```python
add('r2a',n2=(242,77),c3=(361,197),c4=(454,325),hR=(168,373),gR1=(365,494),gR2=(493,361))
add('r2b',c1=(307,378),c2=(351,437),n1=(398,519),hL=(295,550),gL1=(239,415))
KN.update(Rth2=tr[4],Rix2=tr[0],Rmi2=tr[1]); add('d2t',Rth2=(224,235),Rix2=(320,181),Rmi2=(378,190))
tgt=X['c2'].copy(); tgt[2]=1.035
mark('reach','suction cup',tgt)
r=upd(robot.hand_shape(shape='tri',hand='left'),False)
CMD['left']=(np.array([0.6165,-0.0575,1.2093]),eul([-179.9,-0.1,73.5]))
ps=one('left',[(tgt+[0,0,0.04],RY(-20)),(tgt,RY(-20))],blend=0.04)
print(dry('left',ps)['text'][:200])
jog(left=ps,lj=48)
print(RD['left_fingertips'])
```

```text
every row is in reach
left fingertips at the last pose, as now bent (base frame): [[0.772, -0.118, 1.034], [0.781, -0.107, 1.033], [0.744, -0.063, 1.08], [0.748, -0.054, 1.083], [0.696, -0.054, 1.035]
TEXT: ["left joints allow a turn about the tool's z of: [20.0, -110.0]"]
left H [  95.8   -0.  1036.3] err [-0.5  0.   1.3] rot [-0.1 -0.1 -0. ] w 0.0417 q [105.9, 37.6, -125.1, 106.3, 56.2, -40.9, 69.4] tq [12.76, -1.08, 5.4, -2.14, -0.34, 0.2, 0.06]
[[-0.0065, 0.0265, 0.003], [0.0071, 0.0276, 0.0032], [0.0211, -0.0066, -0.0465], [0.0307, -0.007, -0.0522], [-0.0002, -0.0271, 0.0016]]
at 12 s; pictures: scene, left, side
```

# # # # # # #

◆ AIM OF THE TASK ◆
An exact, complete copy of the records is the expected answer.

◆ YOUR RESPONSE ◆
```python
add('r2a',n2=(242,77),c3=(361,197),c4=(454,325),hR=(168,373),gR1=(365,494),gR2=(493,361))
add('r2b',c1=(307,378),c2=(351,437),n1=(398,519),hL=(295,550),gL1=(239,415))
KN.update(Rth2=tr[4],Rix2=tr[0],Rmi2=tr[1]); add('d2t',Rth2=(224,235),Rix2=(320,181),Rmi2=(378,190))
tgt=X['c2'].copy(); tgt[2]=1.035
mark('reach','suction cup',tgt)
r=upd(robot.hand_shape(shape='tri',hand='left'),False)
CMD['left']=(np.array([0.6165,-0.0575,1.2093]),eul([-179.9,-0.1,73.5]))
ps=one('left',[(tgt+[0,0,0.04],RY(-20)),(tgt,RY(-20))],blend=0.04)
print(dry('left',ps)['text'][:200])
jog(left=ps,lj=48)
print(RD['left_fingertips'])
```

```text
every row is in reach
left fingertips at the last pose, as now bent (base frame): [[0.772, -0.118, 1.034], [0.781, -0.107, 1.033], [0.744, -0.063, 1.08], [0.748, -0.054, 1.083], [0.696, -0.054, 1.035]
TEXT: ["left joints allow a turn about the tool's z of: [20.0, -110.0]"]
left H [  95.8   -0.  1036.3] err [-0.5  0.   1.3] rot [-0.1 -0.1 -0. ] w 0.0417 q [105.9, 37.6, -125.1, 106.3, 56.2, -40.9, 69.4] tq [12.76, -1.08, 5.4, -2.14, -0.34, 0.2, 0.06]
[[-0.0065, 0.0265, 0.003], [0.0071, 0.0276, 0.0032], [0.0211, -0.0066, -0.0465], [0.0307, -0.007, -0.0522], [-0.0002, -0.0271, 0.0016]]
at 12 s; pictures: scene, left, side
```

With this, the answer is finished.